So when I was on Al Jazeera English this afternoon talking about trigger warnings (link coming soon), they played a clip of someone mocking Britain’s National Union of Students’ Women’s Campaign for requesting that delegates use “feminist jazz hands” instead of applause on the plenary floor at a conference this spring. I talked about this on Twitter when it happened, but never got around to writing it up, and since I didn’t get the chance to chime in on the show, I’ll take a moment to do it now.

I think using “jazz hands” instead of clapping at a conference is a great policy. Here’s why.

I’ve participated in, and chaired, a lot of big student meetings. They can be hugely intimidating for people who aren’t used to public speaking. However old you are, whatever background you come from, it can be terrifying to get up and speak in front of hundreds of people. And that’s particularly true if — as at a national activist conference — what you’re going to be saying is likely to be contentious, or deeply personal, or complex.

Because of this, every deliberative body has rules of protocol. Often they ban outbursts — either positive or negative — from the floor while someone is speaking. That’s not new, or weird.

But jazz hands instead of clapping? That’s weird, right?

Nope. I’ve seen it plenty of times before, and with good reason.

Applause can drown out the speaker, particularly in a big room. It also slows everything down, dragging out the proceedings and gumming up the works. Beyond that, even positive feedback from an audience can be distracting, even disconcerting. It’s easy to lose your train of thought if people start clapping when you’re not expecting it. (I speak in public for a living, and I have for decades, and I still sometimes get thrown off by applause.)

Also, just as booing or hissing or other negative responses can make people less likely to speak up in the future, cheering or clapping for one speaker can discourage  others from disagreeing. And it’s not even necessarily about fear — you may decide the body has its mind made up, so you don’t say the thing that could in reality make them reconsider.

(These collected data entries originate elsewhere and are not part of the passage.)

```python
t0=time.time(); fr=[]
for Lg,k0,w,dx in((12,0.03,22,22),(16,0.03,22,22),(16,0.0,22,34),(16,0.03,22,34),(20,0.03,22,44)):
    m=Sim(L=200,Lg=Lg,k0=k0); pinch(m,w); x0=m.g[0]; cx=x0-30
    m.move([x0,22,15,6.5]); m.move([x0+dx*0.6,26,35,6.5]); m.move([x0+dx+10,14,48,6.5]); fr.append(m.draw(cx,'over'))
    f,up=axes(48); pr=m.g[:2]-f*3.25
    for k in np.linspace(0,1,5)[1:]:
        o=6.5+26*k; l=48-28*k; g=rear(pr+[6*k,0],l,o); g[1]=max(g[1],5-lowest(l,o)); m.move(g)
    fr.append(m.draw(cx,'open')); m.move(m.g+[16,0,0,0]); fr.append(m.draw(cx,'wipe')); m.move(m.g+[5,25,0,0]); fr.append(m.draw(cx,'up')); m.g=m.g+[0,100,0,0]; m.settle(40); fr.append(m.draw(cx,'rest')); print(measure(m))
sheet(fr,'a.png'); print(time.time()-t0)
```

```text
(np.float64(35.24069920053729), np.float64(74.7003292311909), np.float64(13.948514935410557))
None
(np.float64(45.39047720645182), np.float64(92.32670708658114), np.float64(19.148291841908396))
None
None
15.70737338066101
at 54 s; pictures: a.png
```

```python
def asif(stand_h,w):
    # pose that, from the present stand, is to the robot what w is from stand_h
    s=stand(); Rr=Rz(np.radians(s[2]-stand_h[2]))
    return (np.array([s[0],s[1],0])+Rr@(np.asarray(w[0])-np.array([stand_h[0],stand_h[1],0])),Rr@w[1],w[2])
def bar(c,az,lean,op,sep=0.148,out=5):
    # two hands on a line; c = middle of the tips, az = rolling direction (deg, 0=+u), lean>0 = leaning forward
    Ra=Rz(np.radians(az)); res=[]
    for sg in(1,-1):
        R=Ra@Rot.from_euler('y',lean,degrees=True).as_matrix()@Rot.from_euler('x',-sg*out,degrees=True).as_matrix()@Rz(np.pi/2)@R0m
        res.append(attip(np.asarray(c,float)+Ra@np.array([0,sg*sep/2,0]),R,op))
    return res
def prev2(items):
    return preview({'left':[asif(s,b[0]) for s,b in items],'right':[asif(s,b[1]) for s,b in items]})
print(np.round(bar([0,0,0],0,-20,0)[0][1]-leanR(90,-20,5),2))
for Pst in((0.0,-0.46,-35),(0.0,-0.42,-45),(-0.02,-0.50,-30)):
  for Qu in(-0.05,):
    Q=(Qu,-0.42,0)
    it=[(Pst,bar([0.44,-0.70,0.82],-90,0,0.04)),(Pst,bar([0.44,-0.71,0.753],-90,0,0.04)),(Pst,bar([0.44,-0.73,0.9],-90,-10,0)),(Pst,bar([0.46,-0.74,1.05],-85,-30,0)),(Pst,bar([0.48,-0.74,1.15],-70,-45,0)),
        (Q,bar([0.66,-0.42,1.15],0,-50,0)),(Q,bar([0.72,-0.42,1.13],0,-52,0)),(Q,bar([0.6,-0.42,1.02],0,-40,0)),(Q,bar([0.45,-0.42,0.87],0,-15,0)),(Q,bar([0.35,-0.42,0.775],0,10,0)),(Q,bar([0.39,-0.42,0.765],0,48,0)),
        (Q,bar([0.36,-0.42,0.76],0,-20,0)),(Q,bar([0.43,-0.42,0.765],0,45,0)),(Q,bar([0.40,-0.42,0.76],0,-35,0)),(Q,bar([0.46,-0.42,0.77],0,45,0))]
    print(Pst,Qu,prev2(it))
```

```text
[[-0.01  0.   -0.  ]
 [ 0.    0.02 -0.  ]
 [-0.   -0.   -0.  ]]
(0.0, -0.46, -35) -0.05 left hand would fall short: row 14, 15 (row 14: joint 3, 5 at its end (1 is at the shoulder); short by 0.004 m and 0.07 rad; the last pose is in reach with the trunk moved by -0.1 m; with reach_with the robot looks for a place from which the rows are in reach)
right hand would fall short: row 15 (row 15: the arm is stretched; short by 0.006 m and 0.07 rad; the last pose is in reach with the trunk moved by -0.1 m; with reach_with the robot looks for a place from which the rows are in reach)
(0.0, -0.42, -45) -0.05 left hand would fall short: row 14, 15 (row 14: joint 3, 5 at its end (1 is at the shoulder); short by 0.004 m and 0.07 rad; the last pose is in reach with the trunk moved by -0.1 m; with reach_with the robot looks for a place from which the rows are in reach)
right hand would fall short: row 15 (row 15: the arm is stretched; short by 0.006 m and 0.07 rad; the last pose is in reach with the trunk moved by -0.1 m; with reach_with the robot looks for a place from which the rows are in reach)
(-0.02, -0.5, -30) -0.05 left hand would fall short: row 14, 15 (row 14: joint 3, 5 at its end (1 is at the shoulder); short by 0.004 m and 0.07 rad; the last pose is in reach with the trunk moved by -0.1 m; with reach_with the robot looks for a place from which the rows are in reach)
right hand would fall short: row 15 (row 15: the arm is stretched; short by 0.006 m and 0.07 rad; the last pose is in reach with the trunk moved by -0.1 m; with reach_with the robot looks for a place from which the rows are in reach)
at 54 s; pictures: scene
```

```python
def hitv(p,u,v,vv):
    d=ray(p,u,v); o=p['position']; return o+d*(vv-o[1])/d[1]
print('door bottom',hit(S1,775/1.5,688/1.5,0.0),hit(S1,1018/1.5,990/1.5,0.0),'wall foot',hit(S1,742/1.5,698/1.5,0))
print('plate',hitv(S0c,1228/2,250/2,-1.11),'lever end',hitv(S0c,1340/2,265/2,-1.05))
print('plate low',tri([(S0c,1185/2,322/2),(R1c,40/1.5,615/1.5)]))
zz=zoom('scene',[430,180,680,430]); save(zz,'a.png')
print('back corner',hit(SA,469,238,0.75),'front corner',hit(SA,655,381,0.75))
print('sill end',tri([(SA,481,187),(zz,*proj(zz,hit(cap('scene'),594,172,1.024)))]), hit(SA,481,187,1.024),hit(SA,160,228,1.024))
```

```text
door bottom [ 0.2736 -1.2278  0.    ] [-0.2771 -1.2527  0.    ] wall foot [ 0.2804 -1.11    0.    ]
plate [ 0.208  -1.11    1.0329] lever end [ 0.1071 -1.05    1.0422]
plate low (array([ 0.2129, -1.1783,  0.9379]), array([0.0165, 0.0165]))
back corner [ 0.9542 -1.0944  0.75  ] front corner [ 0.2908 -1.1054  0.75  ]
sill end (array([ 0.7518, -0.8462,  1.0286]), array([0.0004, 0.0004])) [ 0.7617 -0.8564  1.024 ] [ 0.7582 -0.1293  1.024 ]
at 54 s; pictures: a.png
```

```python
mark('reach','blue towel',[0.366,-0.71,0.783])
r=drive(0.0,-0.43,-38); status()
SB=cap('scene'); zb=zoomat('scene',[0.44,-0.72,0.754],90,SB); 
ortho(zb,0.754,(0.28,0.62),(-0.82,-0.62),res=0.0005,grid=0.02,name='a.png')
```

For all of these reasons, my personal preference when chairing a plenary is that all audible expressions of support or opposition to speakers be disallowed. It makes meetings run far more smoothly and quickly, and encourages the kind of engaged, robust deliberation you’re looking for.

So yeah. It’s easy to mock wacky feminist students and their wacky feminist ways. Always has been, always will be. But this time the wacky feminists were right and their mockers were (and are) wrong.